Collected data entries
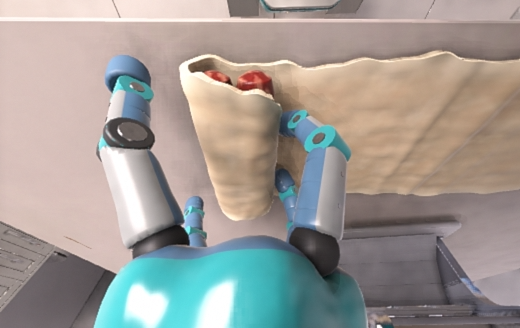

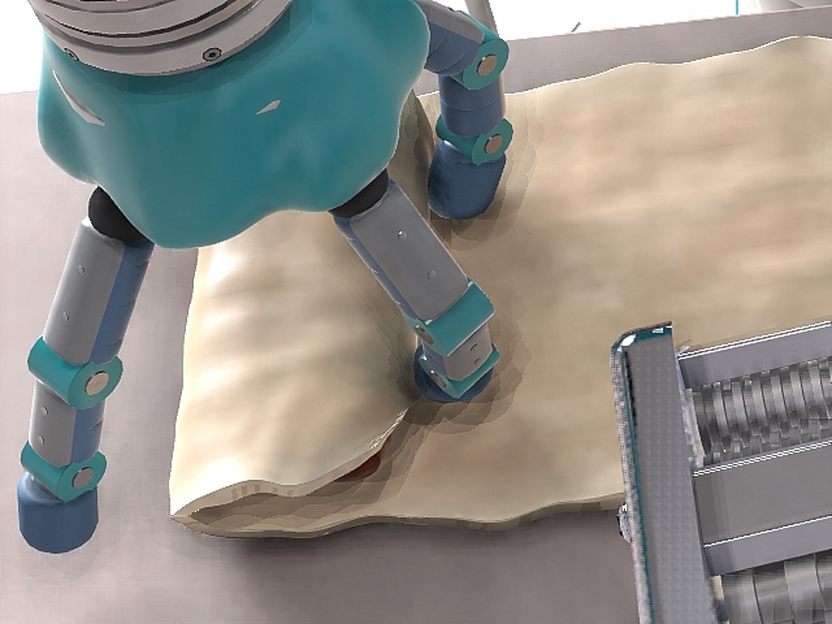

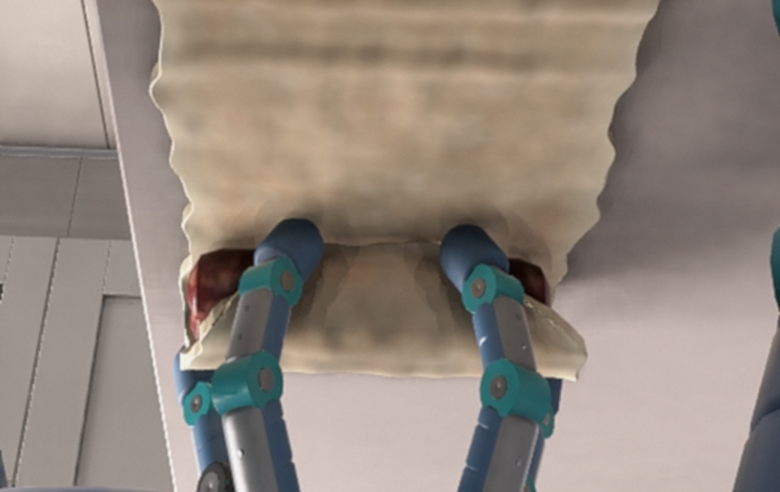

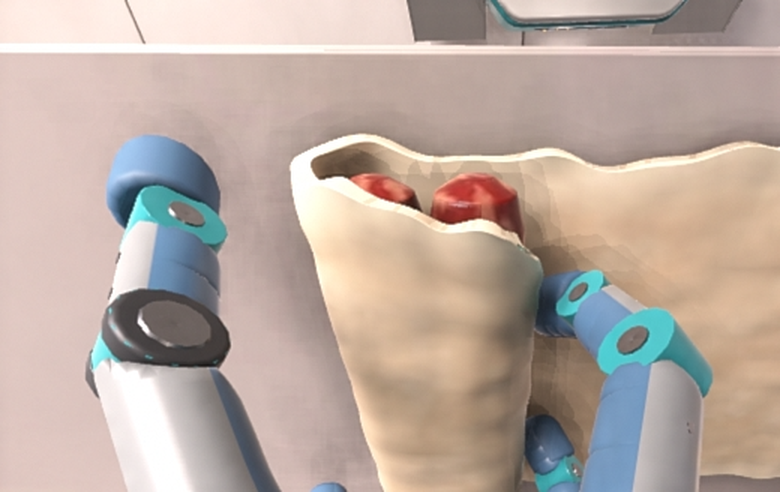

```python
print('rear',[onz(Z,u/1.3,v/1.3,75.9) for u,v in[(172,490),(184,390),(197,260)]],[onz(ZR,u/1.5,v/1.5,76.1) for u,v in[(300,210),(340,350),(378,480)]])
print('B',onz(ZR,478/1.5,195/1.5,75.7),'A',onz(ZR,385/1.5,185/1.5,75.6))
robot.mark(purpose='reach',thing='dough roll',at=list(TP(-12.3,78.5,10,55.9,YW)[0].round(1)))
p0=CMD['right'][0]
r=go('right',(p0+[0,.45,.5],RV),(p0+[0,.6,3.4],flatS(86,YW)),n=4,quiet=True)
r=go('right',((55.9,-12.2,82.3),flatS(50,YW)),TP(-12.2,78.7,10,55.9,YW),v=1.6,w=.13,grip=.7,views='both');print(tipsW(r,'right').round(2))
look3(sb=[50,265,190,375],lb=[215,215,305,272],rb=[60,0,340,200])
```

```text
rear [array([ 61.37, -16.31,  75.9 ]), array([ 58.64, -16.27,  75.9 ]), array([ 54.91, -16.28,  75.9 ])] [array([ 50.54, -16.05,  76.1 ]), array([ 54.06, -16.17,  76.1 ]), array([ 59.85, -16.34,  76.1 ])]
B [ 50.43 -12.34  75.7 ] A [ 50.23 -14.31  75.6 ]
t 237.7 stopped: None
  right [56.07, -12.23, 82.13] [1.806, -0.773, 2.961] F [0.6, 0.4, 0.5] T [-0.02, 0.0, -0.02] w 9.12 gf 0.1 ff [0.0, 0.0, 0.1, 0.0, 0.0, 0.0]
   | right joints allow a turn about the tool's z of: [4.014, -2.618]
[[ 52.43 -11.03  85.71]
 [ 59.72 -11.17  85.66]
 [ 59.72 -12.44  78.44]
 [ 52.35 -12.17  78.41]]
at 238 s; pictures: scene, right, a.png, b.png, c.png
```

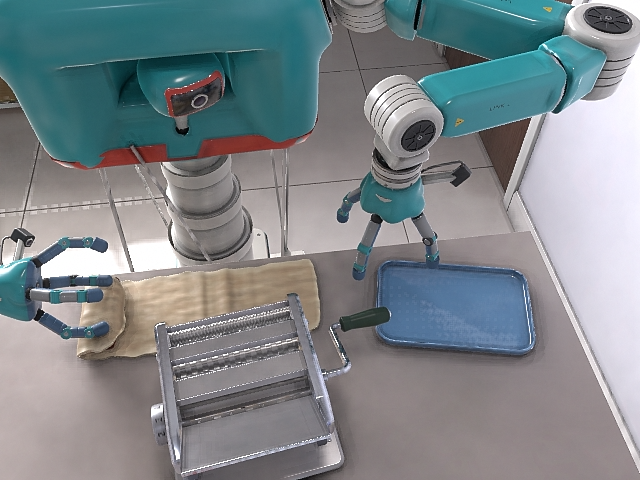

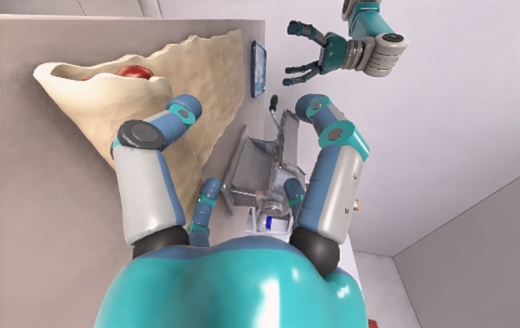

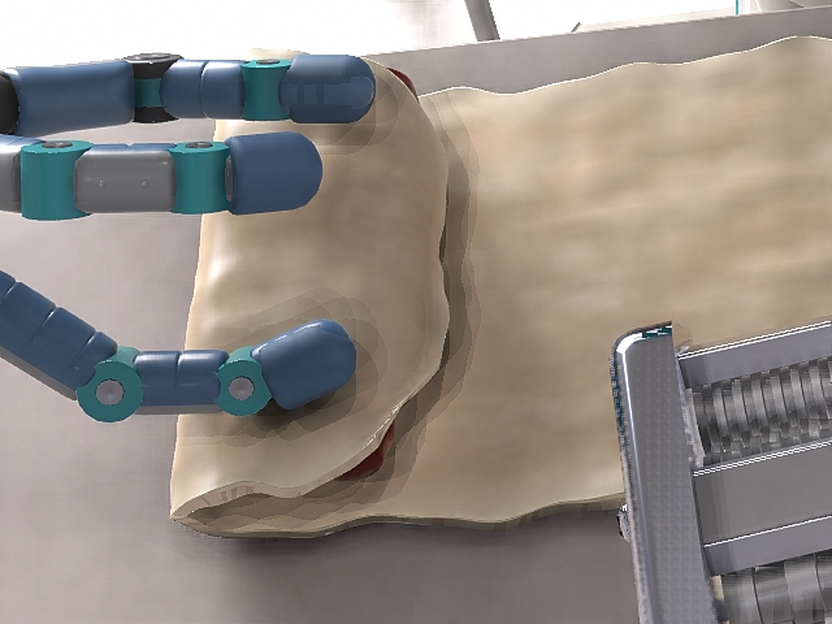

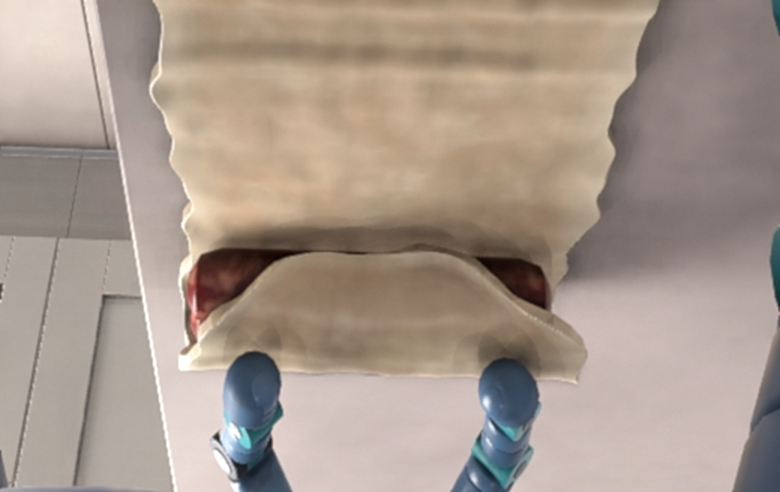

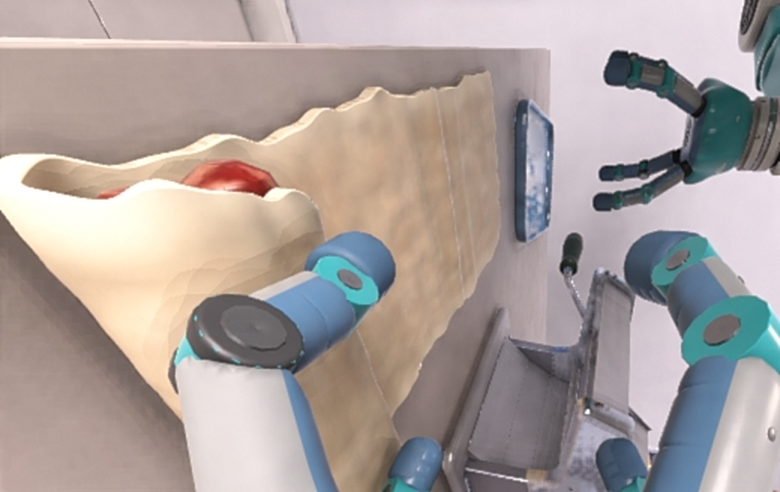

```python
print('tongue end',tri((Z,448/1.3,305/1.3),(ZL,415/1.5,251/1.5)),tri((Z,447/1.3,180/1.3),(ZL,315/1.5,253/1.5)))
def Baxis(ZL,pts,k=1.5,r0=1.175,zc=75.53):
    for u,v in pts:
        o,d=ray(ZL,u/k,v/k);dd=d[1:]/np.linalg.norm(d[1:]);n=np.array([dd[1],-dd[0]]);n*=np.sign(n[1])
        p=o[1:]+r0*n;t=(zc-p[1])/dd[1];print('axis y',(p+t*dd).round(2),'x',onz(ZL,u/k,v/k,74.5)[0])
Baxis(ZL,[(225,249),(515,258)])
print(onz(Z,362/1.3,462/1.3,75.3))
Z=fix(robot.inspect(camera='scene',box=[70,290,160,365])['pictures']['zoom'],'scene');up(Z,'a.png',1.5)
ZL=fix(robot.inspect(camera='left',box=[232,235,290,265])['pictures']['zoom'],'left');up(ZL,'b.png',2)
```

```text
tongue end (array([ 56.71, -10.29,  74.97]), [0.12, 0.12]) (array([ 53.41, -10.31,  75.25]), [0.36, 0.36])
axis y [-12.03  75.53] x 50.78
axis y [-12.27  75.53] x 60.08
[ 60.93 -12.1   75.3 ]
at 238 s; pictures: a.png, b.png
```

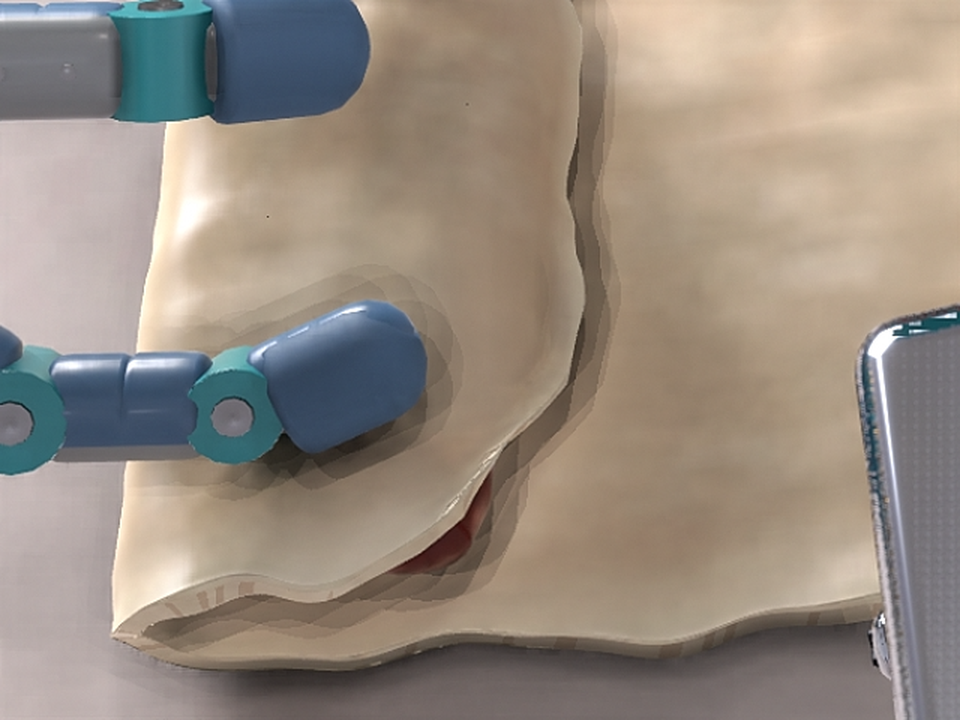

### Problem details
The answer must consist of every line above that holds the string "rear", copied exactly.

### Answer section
print('rear',[onz(Z,u/1.3,v/1.3,75.9) for u,v in[(172,490),(184,390),(197,260)]],[onz(ZR,u/1.5,v/1.5,76.1) for u,v in[(300,210),(340,350),(378,480)]])
rear [array([ 61.37, -16.31,  75.9 ]), array([ 58.64, -16.27,  75.9 ]), array([ 54.91, -16.28,  75.9 ])] [array([ 50.54, -16.05,  76.1 ]), array([ 54.06, -16.17,  76.1 ]), array([ 59.85, -16.34,  76.1 ])]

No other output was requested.